A Short List of Important Research Papers to Understand LLM

A Short List of Important Research Papers to Understand LLM

Large Language Models (LLMs) - transformers - have revolutionised NLP and beyond. Their impact spans computer vision, computational biology, and more, showcasing the tech's versatility.

These models have advanced beyond simple chatbots, aiding in understanding complex protein structures and enhancing image recognition. Here’s a curated, chronological list of crucial papers for understanding LLMs/transformers, each with a brief why-it's-important note.

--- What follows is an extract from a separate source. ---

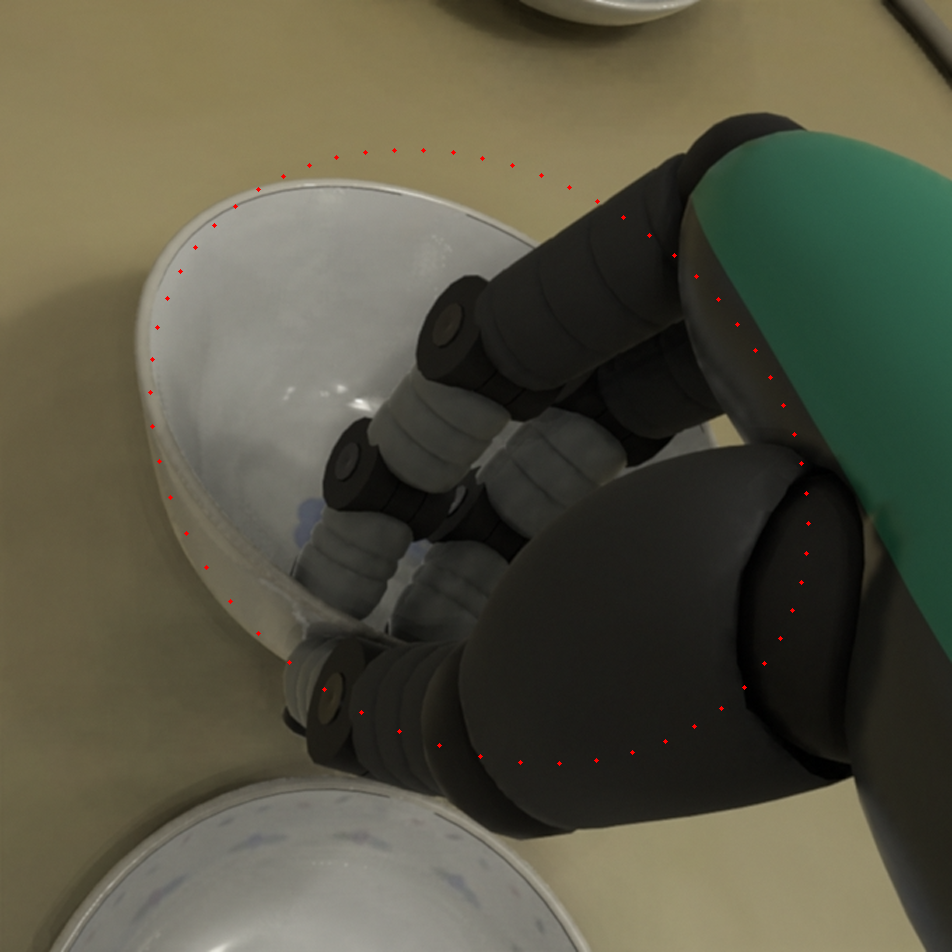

  1. Neural Machine Translation by Jointly Learning to Align and Translate (2014)
    By Bahdanau, et al.

    • Introduced attention mechanisms, changing sequential data processing.
  2. Attention Is All You Need (2017)
    By Vaswani, et al.

    • Laid the groundwork for transformer models, revolutionising NLP.
  3. Universal Language Model Fine-tuning for Text Classification (2018)
    By Howard, et al.

    • Introduced effective transfer learning techniques for NLP tasks.
  4. BERT: Pre-training of Deep Bidirectional Transformers for Language Understanding (2018)
    By Devlin, et al.

    • Revolutionised contextual word embeddings, improving language understanding benchmarks.
  5. Improving Language Understanding by Generative Pre-Training (2018)
    By Radford, et al.

    • Demonstrated the power of generative pre-training for language understanding.
  6. BART: Denoising Sequence-to-Sequence Pre-training for Natural Language Generation, Translation, and Comprehension (2019)
    By Lewis, et al.

    • Introduced BART, enhancing NLP tasks with denoising for pre-training.
  7. On Layer Normalization in the Transformer Architecture (2020)
    By Xiong, et al.

    • Explored layer normalisation's role in improving transformer models' stability and performance.
  8. Language Models are Few-Shot Learners (2020)
    By Brown, et al.

    • Showcased GPT-3's few-shot learning capabilities, setting new benchmarks for model versatility.
  9. Scaling Language Models: Methods, Analysis & Insights from Training Gopher (2022)
    By Rae, et al.

    • Discussed scaling challenges and solutions, providing insights from training the Gopher model.
  10. Harnessing the Power of LLMs in Practice: A Survey on ChatGPT and Beyond (2023)
    By Yang, et al.

    • Offers a comprehensive survey on applying LLMs like ChatGPT in various domains, highlighting practical implications and future potential.

This list represents a journey through the evolution of LLMs, highlighting key milestones that have shaped the current landscape of AI and NLP.